In January of 1848 James Marshall was building a sawmill for John Sutter, a well-known Sacramento businessman. While digging the tailrace for the mill, Marshall spotted nuggets of gold in the gravel. This event led to the greatest mass movement of people in the Western Hemisphere and was the spark that ignited the spectacular growth of the West during the ensuing decades.
Panning for gold and using sluice boxes is known as "placer mining" (as opposed to tunneling into a mountain to find gold in quartz veins, known as "hard-rock mining"). In panning, one places some gravel in a large metal pan, adds water, then agitates the pan. The heavy gold collects in the bottom of the pan, as the overburden washes away over the side. The same principle can be used in a sluice box. The narrow, open-ended box is placed in shallow water, deep enough for the current to flow thru it. The gravel is then shoveled into the box, with the gold being caught in transverse riffles along the bottom of the box. The use of the sluice box allows one to process a lot more alluvial gravel than the use of the time-consuming gold pan.

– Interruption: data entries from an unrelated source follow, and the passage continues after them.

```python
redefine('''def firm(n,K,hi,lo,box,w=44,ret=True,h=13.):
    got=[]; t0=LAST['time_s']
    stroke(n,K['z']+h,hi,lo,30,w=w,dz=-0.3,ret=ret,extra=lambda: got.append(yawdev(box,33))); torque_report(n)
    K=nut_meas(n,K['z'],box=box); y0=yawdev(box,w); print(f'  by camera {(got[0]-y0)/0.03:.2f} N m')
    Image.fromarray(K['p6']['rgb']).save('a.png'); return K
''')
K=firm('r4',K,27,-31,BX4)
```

During the California Gold Rush miners would use giant powerful hoses (called monitors) to wash hillsides down thru a series of sluice boxes. Not only was this process of hydraulic mining destructive to the terrain, the silt from the tailings would clog rivers for many miles downstream. Hydraulic mining was halted by court order in 1884.

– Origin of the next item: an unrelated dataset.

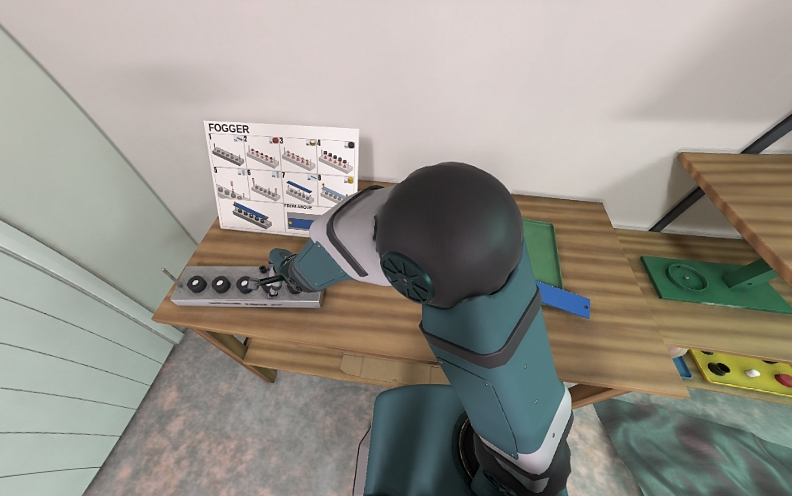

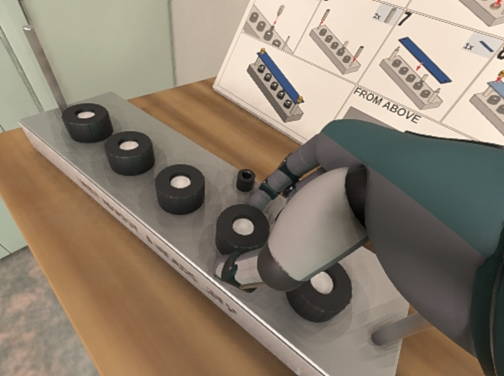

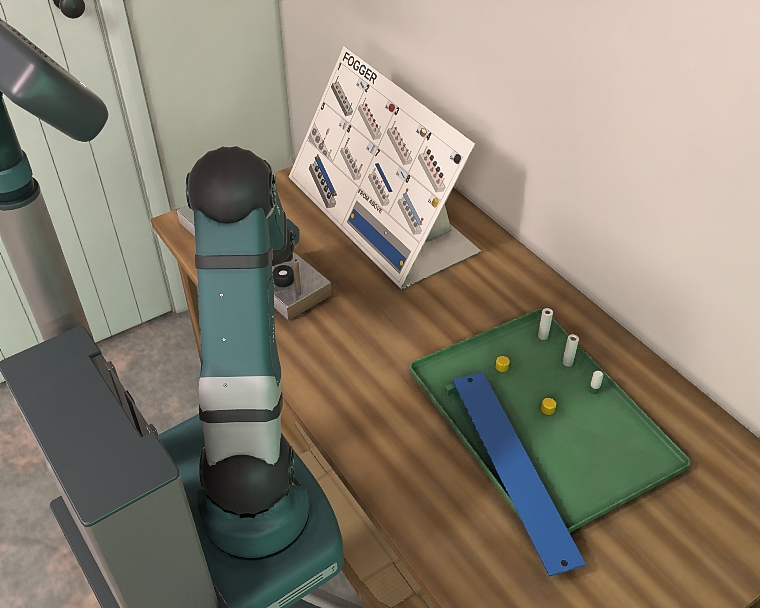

It is interesting to speculate where coarse gold comes from. If the magma water is hot enough, the pressure high enough, and the chemistry is right (acids, and other elements like sulfur are present), then gold, quartz and other things you don't expect to see dissolving will go into solution. The solutions move by natural convection (hot things rise), and as they rise the waters cool as they move farther from the heat source in the ground and closer to the surface. The gold is combined with sulfur to form gold-sulfur chemicals that dissolve in the water. At high temperature, gold will react with sulfur and other elements to form soluble chemicals. These chemical complexes are not all that stable, so that when the waters cool and the pressure drops, the chemicals decompose, releasing the gold to form nuggets. Sulfur is very common in geothermal waters (like hydrogen sulfide--the odor of rotten eggs). Most natural hot springs have that sulfur odor quite strong, and most gold-quartz veins have at least some sulfides like pyrite present. Over time, the erosion of veins of gold in higher elevations leads to the gold washing down into the alluvial gravel beds in lower elevations. Such appears to be the case in Coloma.

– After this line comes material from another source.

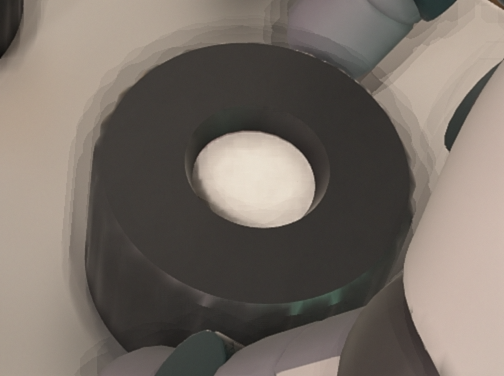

Parking is available at N 38 48.120 W 120 53.575 for a $5.00 fee. To log this cache, you must post a photo of you (or someone in your party) holding a GPS at the site. E-mail me the answers to the following questions (do NOT post the answers in your log):
1. At N 38 48.100 W 120 53.541, tell me the size of Sutter's Mill and how it was held together. What were the men called who built the nearby cabin?
2. At N 38 48.095 W 120 53.510, tell me how the mill below you operated. Describe the river which is just east of you. Is it laminar (smooth) or turbulent flow? How wide is it? Last, walk to the narrow building about 20 yards south of your position, and describe what is on display inside.
3. Have you ever panned for gold? If so, how is it that the gold stayed in your pan and didn't wash over the side?